Spatial maps from an ICA and corresponding SOCK classification for all discordant ICs among the first 30 subjects (data sets 1 and 2). All these ICs were classified by an expert as unlikely artifact, whereas SOCK classified them as artifact. The numbering of the ICs is based on the order of extraction in the ICA decomposition. (A,B) Subjects 1 and 8: thresholded spatial maps of IC27 for subject 1 and ICs 7, 23, and 96 for subject 8 overlaid on an edge mask (in green, single slice shown) reveals a significant proportion of activation overlapping the edge mask. (C) Subject 5: a closer look at the unthresholded spatial map of IC90 (shown on the right of the thresholded map), reveals that the IC is not as smooth as it appears; compared to viewing the thresholded spatial map.

Figure 8

Spatial maps from an ICA and corresponding SOCK classification for all discordant ICs among the last 20 subjects (data set 3).
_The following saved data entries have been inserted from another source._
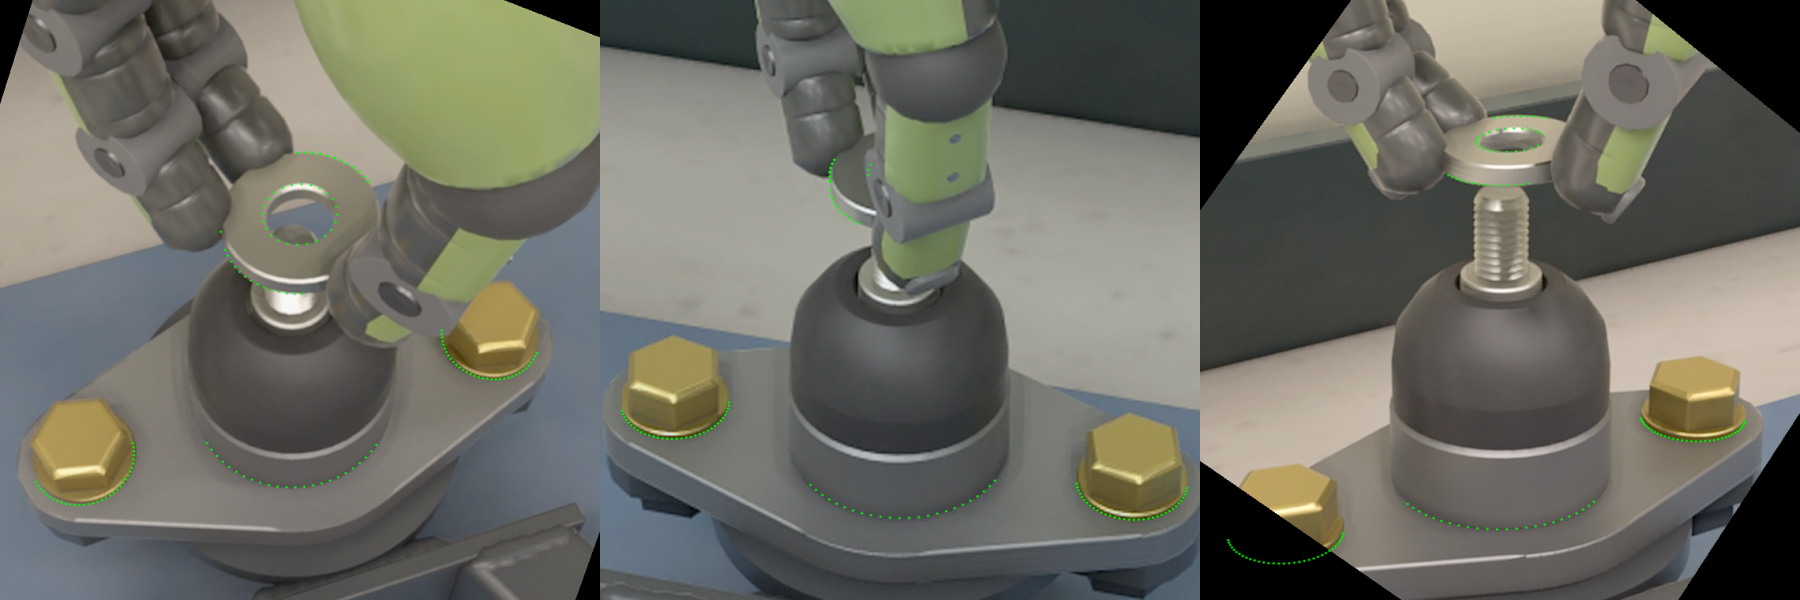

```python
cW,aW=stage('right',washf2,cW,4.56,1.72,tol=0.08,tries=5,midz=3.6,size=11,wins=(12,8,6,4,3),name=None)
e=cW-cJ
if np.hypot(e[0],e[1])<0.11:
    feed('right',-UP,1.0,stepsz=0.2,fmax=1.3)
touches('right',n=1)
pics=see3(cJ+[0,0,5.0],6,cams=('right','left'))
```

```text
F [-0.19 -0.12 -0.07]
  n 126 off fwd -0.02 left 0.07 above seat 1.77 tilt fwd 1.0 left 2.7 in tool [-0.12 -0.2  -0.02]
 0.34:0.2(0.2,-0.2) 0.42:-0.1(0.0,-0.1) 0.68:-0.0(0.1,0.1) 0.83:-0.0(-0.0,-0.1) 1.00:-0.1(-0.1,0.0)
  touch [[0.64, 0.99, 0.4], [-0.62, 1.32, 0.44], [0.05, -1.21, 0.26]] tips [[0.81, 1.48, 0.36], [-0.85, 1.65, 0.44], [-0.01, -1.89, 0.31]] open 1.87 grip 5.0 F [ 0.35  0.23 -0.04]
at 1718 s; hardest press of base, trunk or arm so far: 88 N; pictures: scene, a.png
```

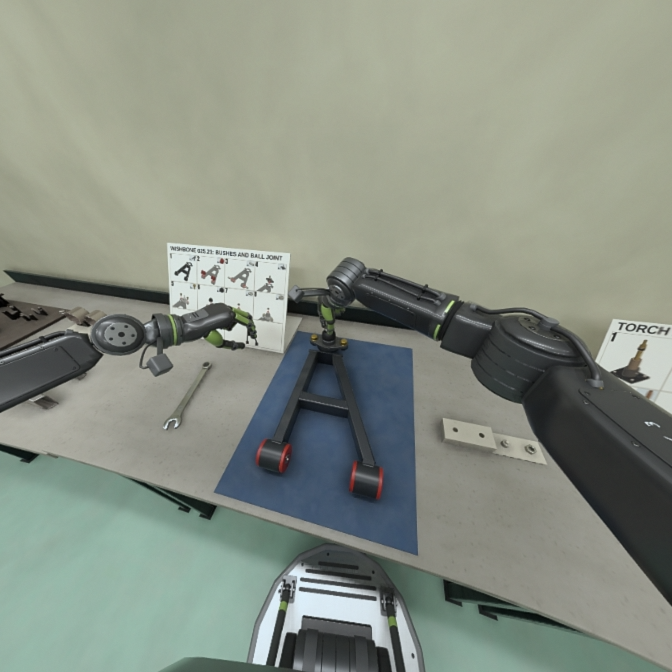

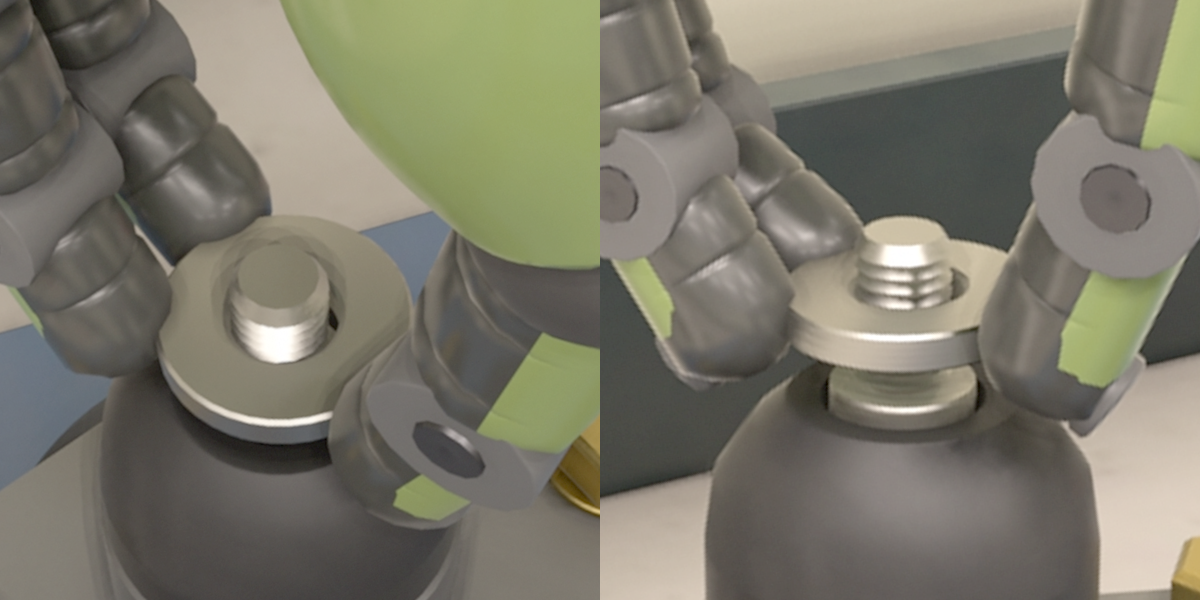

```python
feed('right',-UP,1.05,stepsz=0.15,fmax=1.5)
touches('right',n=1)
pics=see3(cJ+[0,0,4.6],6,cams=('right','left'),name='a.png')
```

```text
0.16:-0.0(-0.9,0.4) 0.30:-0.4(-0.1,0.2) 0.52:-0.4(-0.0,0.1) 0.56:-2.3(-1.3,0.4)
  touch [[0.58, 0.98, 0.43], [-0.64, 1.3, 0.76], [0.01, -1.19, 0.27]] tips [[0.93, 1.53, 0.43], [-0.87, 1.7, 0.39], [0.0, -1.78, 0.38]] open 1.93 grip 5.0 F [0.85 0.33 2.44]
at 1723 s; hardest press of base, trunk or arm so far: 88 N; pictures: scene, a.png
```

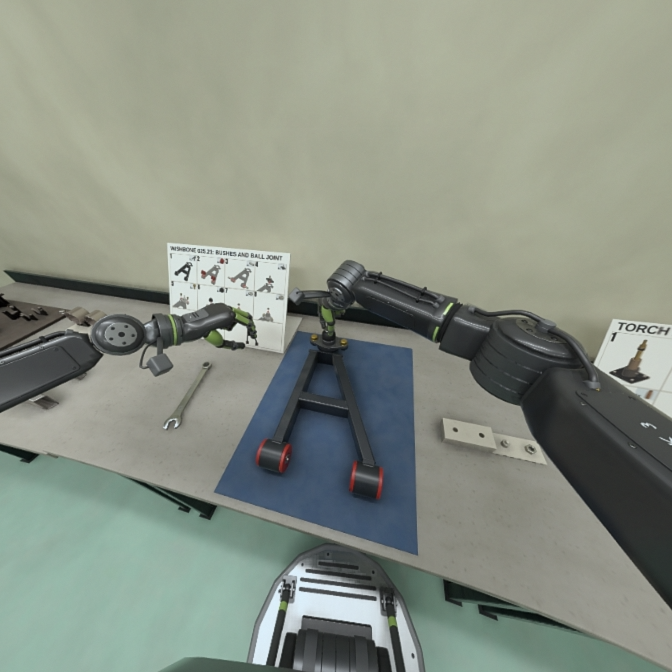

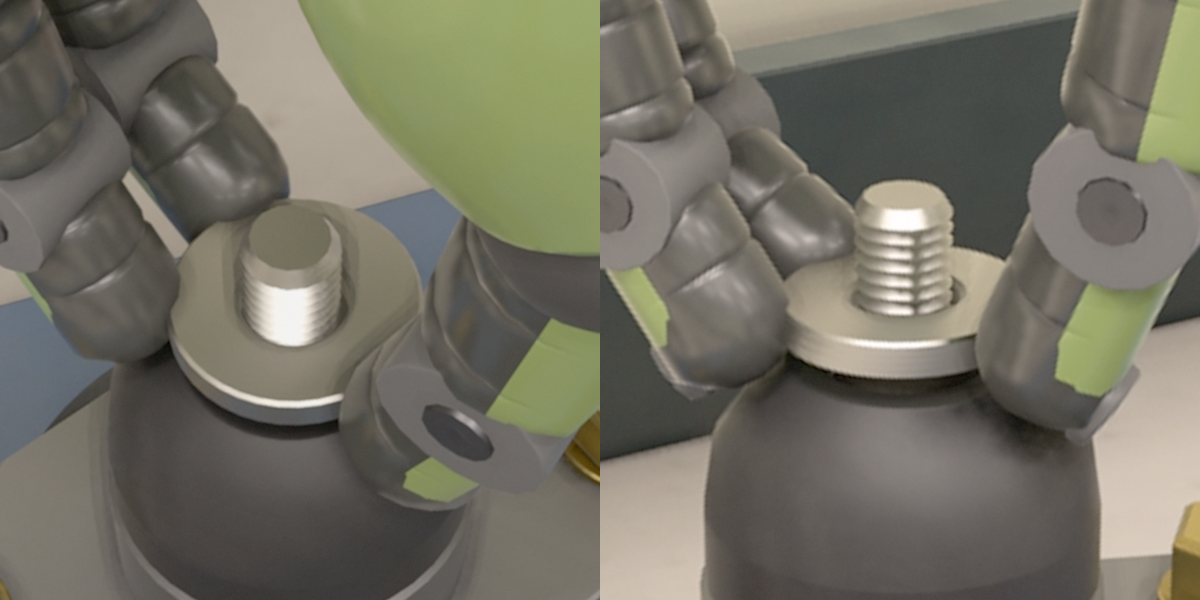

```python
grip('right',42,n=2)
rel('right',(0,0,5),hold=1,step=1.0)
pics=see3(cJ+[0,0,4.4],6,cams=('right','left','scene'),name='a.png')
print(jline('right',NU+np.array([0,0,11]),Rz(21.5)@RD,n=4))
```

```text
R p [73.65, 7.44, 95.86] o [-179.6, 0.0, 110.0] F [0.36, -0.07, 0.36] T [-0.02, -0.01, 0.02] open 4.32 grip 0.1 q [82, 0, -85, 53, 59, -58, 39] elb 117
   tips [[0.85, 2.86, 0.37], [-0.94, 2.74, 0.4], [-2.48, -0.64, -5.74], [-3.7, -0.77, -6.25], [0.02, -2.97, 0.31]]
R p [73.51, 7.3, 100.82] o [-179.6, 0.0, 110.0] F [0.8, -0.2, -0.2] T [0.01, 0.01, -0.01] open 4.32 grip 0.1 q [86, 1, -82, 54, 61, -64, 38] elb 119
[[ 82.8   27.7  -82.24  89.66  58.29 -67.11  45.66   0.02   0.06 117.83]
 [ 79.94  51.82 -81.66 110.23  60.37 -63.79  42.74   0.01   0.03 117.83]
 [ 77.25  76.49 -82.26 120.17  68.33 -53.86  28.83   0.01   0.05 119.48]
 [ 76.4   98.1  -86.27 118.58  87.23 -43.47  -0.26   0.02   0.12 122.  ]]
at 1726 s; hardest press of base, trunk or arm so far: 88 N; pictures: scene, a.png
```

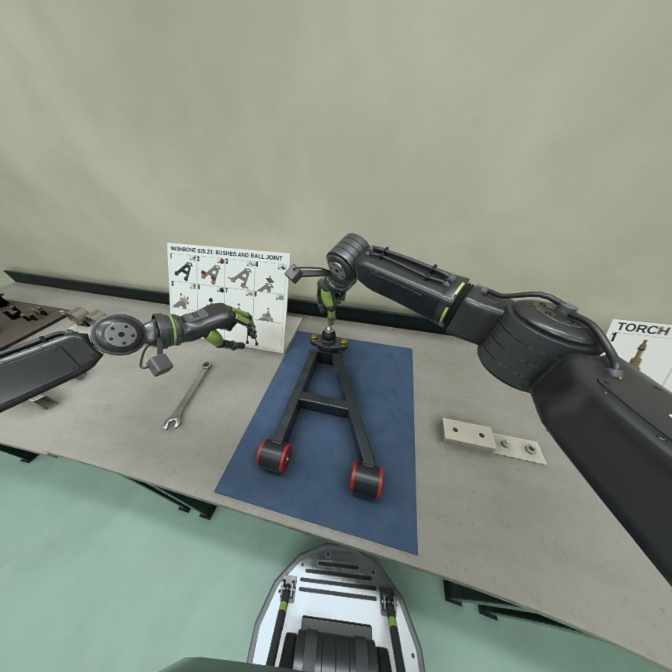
All these ICs were classified by an expert as unlikely artifact, whereas SOCK classified them as artifact. The numbering of the ICs is based on the order of extraction in the ICA decomposition. (A) Subject 41, IC70: SOCK rejected this IC as artifact as it was unsmooth. However, an IC with overlapping spatial regions, but with a greater degree of smoothness was observed in the ICA decomposition (compare unthresholded maps of IC70 vs. IC24). IC24 was not classified as artifact by SOCK. (B) Subject 41, IC75: SOCK rejected this IC as artifact as it had substantial temporal frequency noise (see shaded region of power spectrum). However, ICs with overlapping spatial regions, but with less temporal frequency noise were observed in the ICA decomposition (compare power spectra of IC75 vs. ICs 26 and 29). These ICs were not classified as artifact by SOCK.

Figure A1

Receiver Operating Characteristic (ROC) curve for edge and CSF thresholds for 5 test subjects. A total of 525 combinations of edge and CSF thresholds (ranging from 0 to 70%) were tested. Shown in light gray are combinations where the classification in the 5 subjects did not change significantly (within 10%). These represent the ranges, 40–50% for the edge threshold and 20–30% for the CSF threshold. Lower values resulted in at least one neuronal component being misclassified as artifact (i.e., having a sensitivity of less than one which we regard as failure), whilst higher values resulted in fewer artifacts being identified (which we regard as a decrease in performance or smaller specificity). To minimize the chance of failure we chose the highest thresholds before a decrease in performance occurs (i.e., well away from the failure condition); 50 and 30% for the edge and CSF thresholds respectively.

Figure A2

A total of 525 combinations for edge and CSF thresholds ranging from 0 to 70% were tested. Each combination represents an edge and CSF threshold, with combination 0 representing 0% edge and CSF threshold and combination 525 representing 70% edge and CSF threshold. Shown on the graph is combination 367, which corresponds to 50% edge threshold and 30% CSF threshold.